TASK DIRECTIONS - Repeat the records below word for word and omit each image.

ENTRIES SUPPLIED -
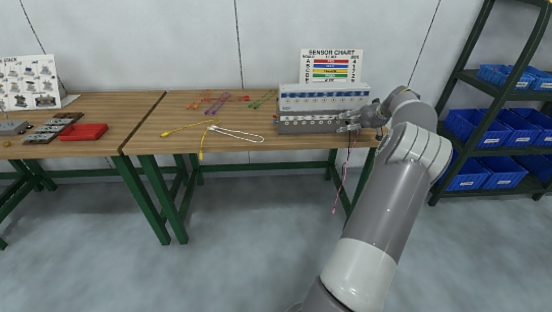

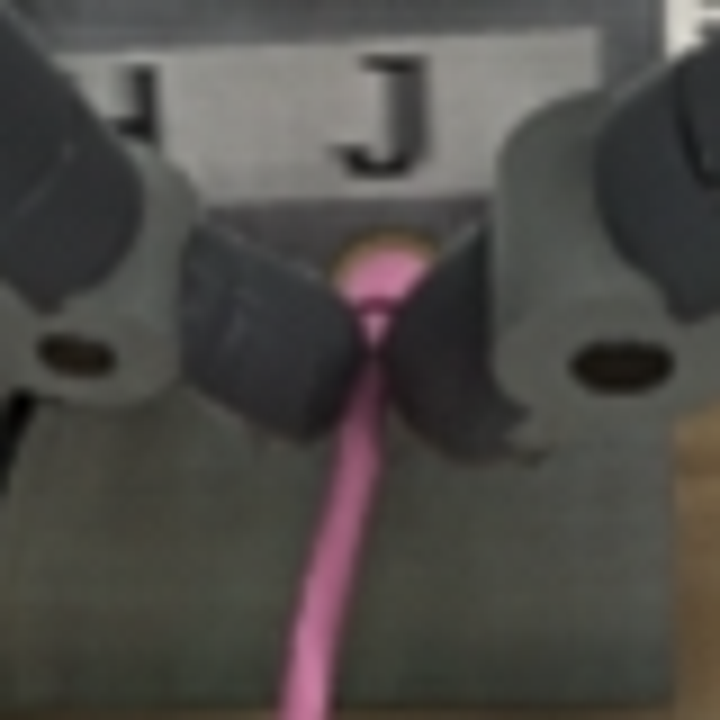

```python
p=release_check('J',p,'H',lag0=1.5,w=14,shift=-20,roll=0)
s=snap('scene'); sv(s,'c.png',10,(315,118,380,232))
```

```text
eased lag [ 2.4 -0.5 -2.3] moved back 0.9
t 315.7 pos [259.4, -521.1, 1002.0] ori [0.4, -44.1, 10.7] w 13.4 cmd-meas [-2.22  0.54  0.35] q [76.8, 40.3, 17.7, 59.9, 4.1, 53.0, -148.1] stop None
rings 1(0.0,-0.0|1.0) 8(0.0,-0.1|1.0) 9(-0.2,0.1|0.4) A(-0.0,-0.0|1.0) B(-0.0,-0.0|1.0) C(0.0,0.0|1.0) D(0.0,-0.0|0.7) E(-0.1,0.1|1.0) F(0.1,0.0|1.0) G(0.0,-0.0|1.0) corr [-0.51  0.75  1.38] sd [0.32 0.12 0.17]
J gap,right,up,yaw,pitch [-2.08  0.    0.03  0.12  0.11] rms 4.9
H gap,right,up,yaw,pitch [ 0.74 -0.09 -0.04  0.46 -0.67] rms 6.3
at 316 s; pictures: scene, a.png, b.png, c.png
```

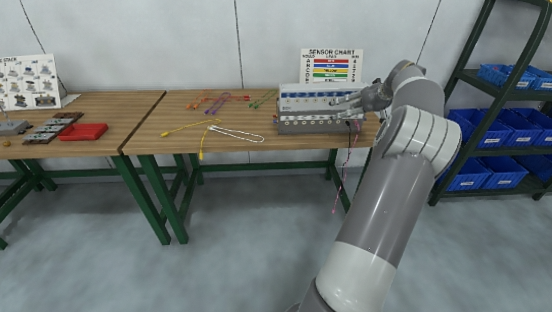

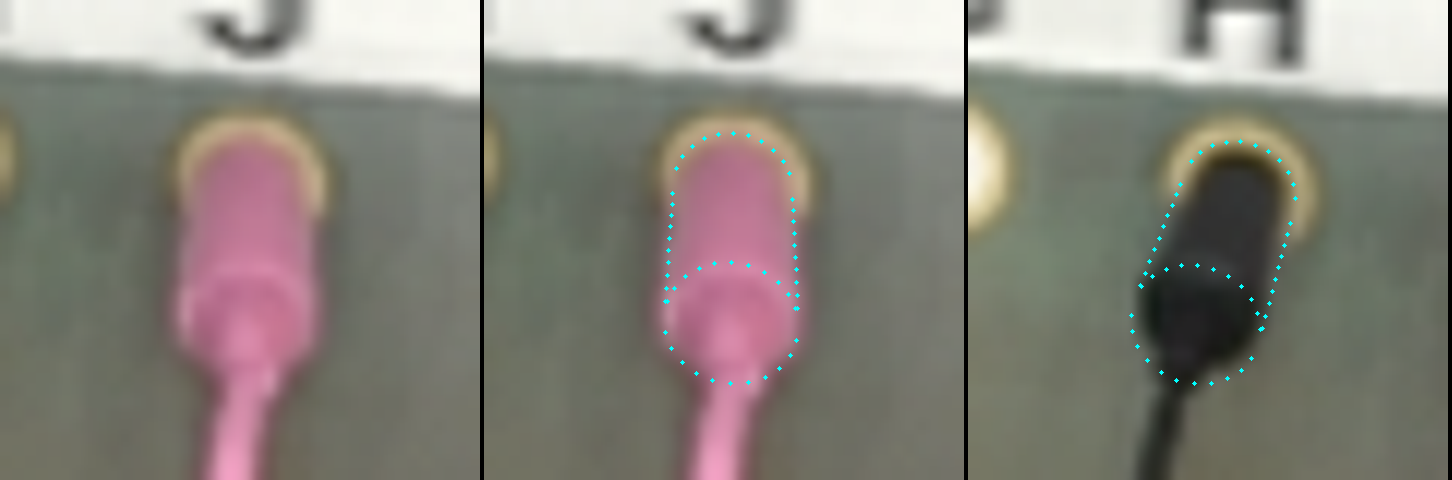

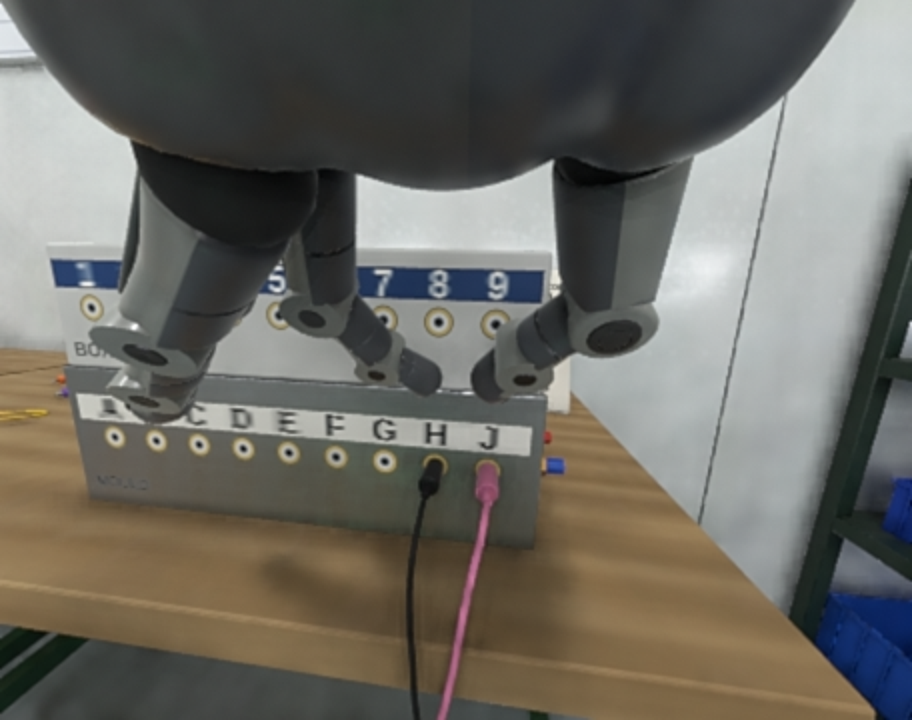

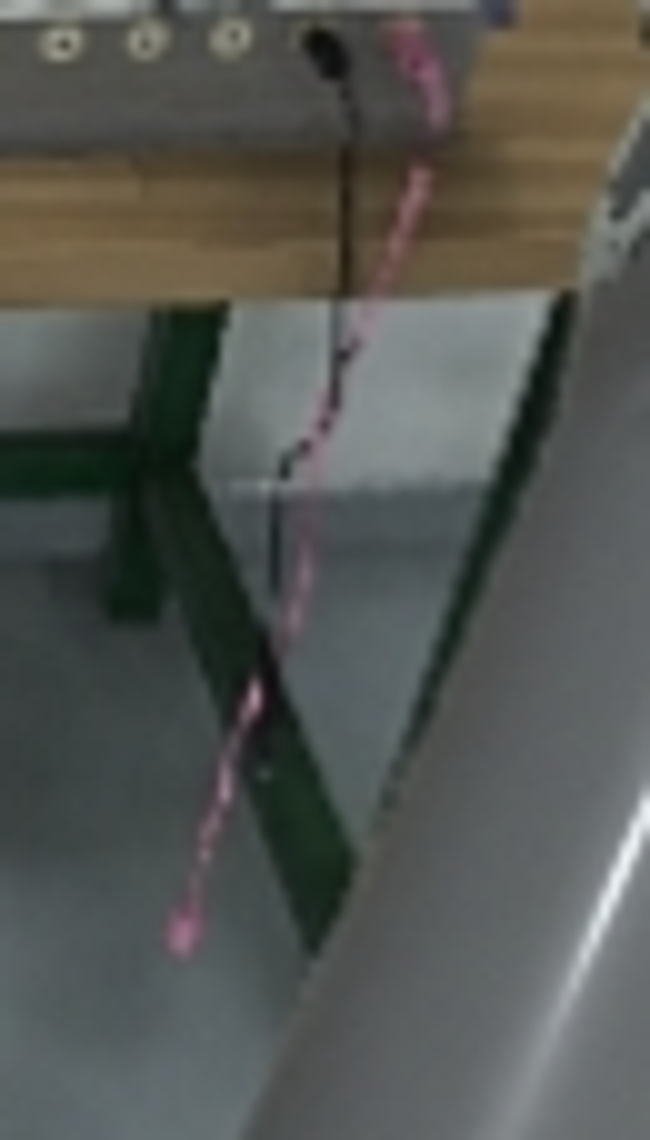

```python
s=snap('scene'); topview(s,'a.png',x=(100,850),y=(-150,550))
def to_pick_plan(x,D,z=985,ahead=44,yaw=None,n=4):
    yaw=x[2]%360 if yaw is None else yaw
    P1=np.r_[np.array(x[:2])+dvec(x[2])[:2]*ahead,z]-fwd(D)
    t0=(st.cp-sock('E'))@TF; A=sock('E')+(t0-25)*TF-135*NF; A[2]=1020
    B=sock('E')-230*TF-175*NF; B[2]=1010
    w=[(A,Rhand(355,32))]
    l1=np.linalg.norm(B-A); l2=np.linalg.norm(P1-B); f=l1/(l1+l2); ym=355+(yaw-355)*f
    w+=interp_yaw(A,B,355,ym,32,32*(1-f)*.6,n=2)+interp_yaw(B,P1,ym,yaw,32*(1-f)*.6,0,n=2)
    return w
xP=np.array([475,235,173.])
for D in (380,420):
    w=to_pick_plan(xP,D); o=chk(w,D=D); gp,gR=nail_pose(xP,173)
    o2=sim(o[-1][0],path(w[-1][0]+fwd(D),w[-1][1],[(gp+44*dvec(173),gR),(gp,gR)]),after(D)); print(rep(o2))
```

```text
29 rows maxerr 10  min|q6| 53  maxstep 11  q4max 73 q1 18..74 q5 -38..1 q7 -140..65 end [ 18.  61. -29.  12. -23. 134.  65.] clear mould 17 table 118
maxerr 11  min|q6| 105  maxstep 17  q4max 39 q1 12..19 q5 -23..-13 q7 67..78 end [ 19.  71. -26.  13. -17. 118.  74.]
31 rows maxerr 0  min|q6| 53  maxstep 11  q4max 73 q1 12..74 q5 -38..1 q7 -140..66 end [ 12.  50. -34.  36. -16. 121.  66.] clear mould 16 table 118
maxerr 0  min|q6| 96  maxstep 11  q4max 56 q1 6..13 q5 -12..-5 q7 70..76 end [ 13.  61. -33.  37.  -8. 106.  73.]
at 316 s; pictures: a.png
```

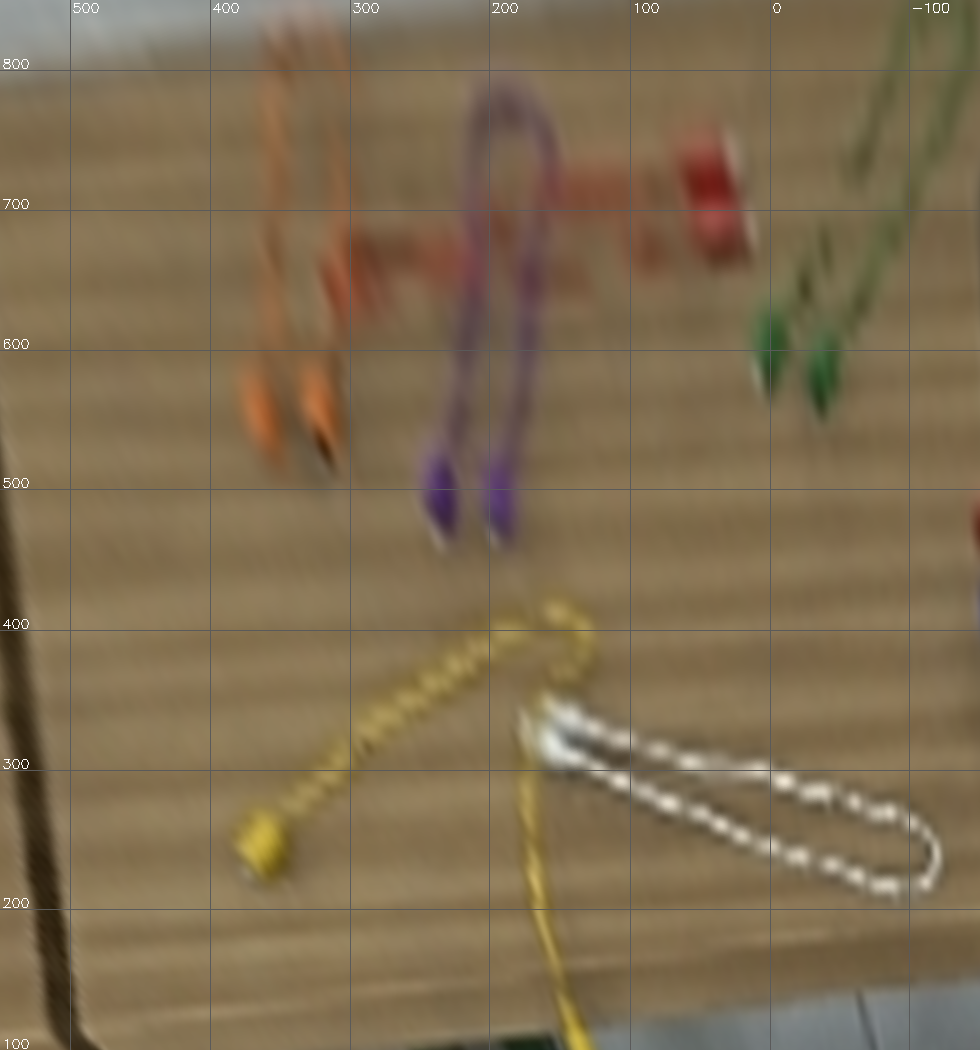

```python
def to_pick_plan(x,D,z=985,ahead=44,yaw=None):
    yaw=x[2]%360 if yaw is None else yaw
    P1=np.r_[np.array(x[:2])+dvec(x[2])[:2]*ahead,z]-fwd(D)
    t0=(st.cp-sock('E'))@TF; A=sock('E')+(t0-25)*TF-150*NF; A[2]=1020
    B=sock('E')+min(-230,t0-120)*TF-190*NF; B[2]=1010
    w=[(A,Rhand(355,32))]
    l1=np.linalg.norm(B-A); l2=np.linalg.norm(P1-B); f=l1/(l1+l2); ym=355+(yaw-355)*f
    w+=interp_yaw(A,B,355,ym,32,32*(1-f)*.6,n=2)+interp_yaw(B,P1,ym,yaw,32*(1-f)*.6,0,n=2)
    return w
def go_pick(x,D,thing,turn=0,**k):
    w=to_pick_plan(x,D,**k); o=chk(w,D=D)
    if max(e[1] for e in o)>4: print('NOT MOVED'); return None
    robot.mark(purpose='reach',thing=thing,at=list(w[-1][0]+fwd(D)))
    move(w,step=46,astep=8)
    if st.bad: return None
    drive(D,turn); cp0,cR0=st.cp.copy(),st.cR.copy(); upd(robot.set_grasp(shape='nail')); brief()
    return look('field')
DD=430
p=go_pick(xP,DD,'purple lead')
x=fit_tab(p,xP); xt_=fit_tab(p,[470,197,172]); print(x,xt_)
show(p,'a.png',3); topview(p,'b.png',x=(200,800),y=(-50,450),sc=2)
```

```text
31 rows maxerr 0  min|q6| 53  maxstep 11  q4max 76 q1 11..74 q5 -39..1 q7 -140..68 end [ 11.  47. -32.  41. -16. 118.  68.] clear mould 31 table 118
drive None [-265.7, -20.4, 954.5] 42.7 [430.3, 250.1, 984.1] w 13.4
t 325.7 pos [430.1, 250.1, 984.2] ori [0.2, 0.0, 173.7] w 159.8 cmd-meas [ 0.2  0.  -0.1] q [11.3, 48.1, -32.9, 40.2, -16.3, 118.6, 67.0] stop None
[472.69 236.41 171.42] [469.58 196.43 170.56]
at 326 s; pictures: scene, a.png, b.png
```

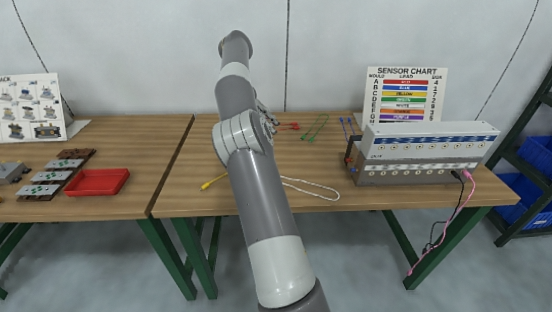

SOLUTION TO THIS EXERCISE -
```python
p=release_check('J',p,'H',lag0=1.5,w=14,shift=-20,roll=0)
s=snap('scene'); sv(s,'c.png',10,(315,118,380,232))
```

```text
eased lag [ 2.4 -0.5 -2.3] moved back 0.9
t 315.7 pos [259.4, -521.1, 1002.0] ori [0.4, -44.1, 10.7] w 13.4 cmd-meas [-2.22  0.54  0.35] q [76.8, 40.3, 17.7, 59.9, 4.1, 53.0, -148.1] stop None
rings 1(0.0,-0.0|1.0) 8(0.0,-0.1|1.0) 9(-0.2,0.1|0.4) A(-0.0,-0.0|1.0) B(-0.0,-0.0|1.0) C(0.0,0.0|1.0) D(0.0,-0.0|0.7) E(-0.1,0.1|1.0) F(0.1,0.0|1.0) G(0.0,-0.0|1.0) corr [-0.51  0.75  1.38] sd [0.32 0.12 0.17]
J gap,right,up,yaw,pitch [-2.08  0.    0.03  0.12  0.11] rms 4.9
H gap,right,up,yaw,pitch [ 0.74 -0.09 -0.04  0.46 -0.67] rms 6.3
at 316 s; pictures: scene, a.png, b.png, c.png
```





```python
s=snap('scene'); topview(s,'a.png',x=(100,850),y=(-150,550))
def to_pick_plan(x,D,z=985,ahead=44,yaw=None,n=4):
    yaw=x[2]%360 if yaw is None else yaw
    P1=np.r_[np.array(x[:2])+dvec(x[2])[:2]*ahead,z]-fwd(D)
    t0=(st.cp-sock('E'))@TF; A=sock('E')+(t0-25)*TF-135*NF; A[2]=1020
    B=sock('E')-230*TF-175*NF; B[2]=1010
    w=[(A,Rhand(355,32))]
    l1=np.linalg.norm(B-A); l2=np.linalg.norm(P1-B); f=l1/(l1+l2); ym=355+(yaw-355)*f
    w+=interp_yaw(A,B,355,ym,32,32*(1-f)*.6,n=2)+interp_yaw(B,P1,ym,yaw,32*(1-f)*.6,0,n=2)
    return w
xP=np.array([475,235,173.])
for D in (380,420):
    w=to_pick_plan(xP,D); o=chk(w,D=D); gp,gR=nail_pose(xP,173)
    o2=sim(o[-1][0],path(w[-1][0]+fwd(D),w[-1][1],[(gp+44*dvec(173),gR),(gp,gR)]),after(D)); print(rep(o2))
```

```text
29 rows maxerr 10  min|q6| 53  maxstep 11  q4max 73 q1 18..74 q5 -38..1 q7 -140..65 end [ 18.  61. -29.  12. -23. 134.  65.] clear mould 17 table 118
maxerr 11  min|q6| 105  maxstep 17  q4max 39 q1 12..19 q5 -23..-13 q7 67..78 end [ 19.  71. -26.  13. -17. 118.  74.]
31 rows maxerr 0  min|q6| 53  maxstep 11  q4max 73 q1 12..74 q5 -38..1 q7 -140..66 end [ 12.  50. -34.  36. -16. 121.  66.] clear mould 16 table 118
maxerr 0  min|q6| 96  maxstep 11  q4max 56 q1 6..13 q5 -12..-5 q7 70..76 end [ 13.  61. -33.  37.  -8. 106.  73.]
at 316 s; pictures: a.png
```


```python
def to_pick_plan(x,D,z=985,ahead=44,yaw=None):
    yaw=x[2]%360 if yaw is None else yaw
    P1=np.r_[np.array(x[:2])+dvec(x[2])[:2]*ahead,z]-fwd(D)
    t0=(st.cp-sock('E'))@TF; A=sock('E')+(t0-25)*TF-150*NF; A[2]=1020
    B=sock('E')+min(-230,t0-120)*TF-190*NF; B[2]=1010
    w=[(A,Rhand(355,32))]
    l1=np.linalg.norm(B-A); l2=np.linalg.norm(P1-B); f=l1/(l1+l2); ym=355+(yaw-355)*f
    w+=interp_yaw(A,B,355,ym,32,32*(1-f)*.6,n=2)+interp_yaw(B,P1,ym,yaw,32*(1-f)*.6,0,n=2)
    return w
def go_pick(x,D,thing,turn=0,**k):
    w=to_pick_plan(x,D,**k); o=chk(w,D=D)
    if max(e[1] for e in o)>4: print('NOT MOVED'); return None
    robot.mark(purpose='reach',thing=thing,at=list(w[-1][0]+fwd(D)))
    move(w,step=46,astep=8)
    if st.bad: return None
    drive(D,turn); cp0,cR0=st.cp.copy(),st.cR.copy(); upd(robot.set_grasp(shape='nail')); brief()
    return look('field')
DD=430
p=go_pick(xP,DD,'purple lead')
x=fit_tab(p,xP); xt_=fit_tab(p,[470,197,172]); print(x,xt_)
show(p,'a.png',3); topview(p,'b.png',x=(200,800),y=(-50,450),sc=2)
```

```text
31 rows maxerr 0  min|q6| 53  maxstep 11  q4max 76 q1 11..74 q5 -39..1 q7 -140..68 end [ 11.  47. -32.  41. -16. 118.  68.] clear mould 31 table 118
drive None [-265.7, -20.4, 954.5] 42.7 [430.3, 250.1, 984.1] w 13.4
t 325.7 pos [430.1, 250.1, 984.2] ori [0.2, 0.0, 173.7] w 159.8 cmd-meas [ 0.2  0.  -0.1] q [11.3, 48.1, -32.9, 40.2, -16.3, 118.6, 67.0] stop None
[472.69 236.41 171.42] [469.58 196.43 170.56]
at 326 s; pictures: scene, a.png, b.png
```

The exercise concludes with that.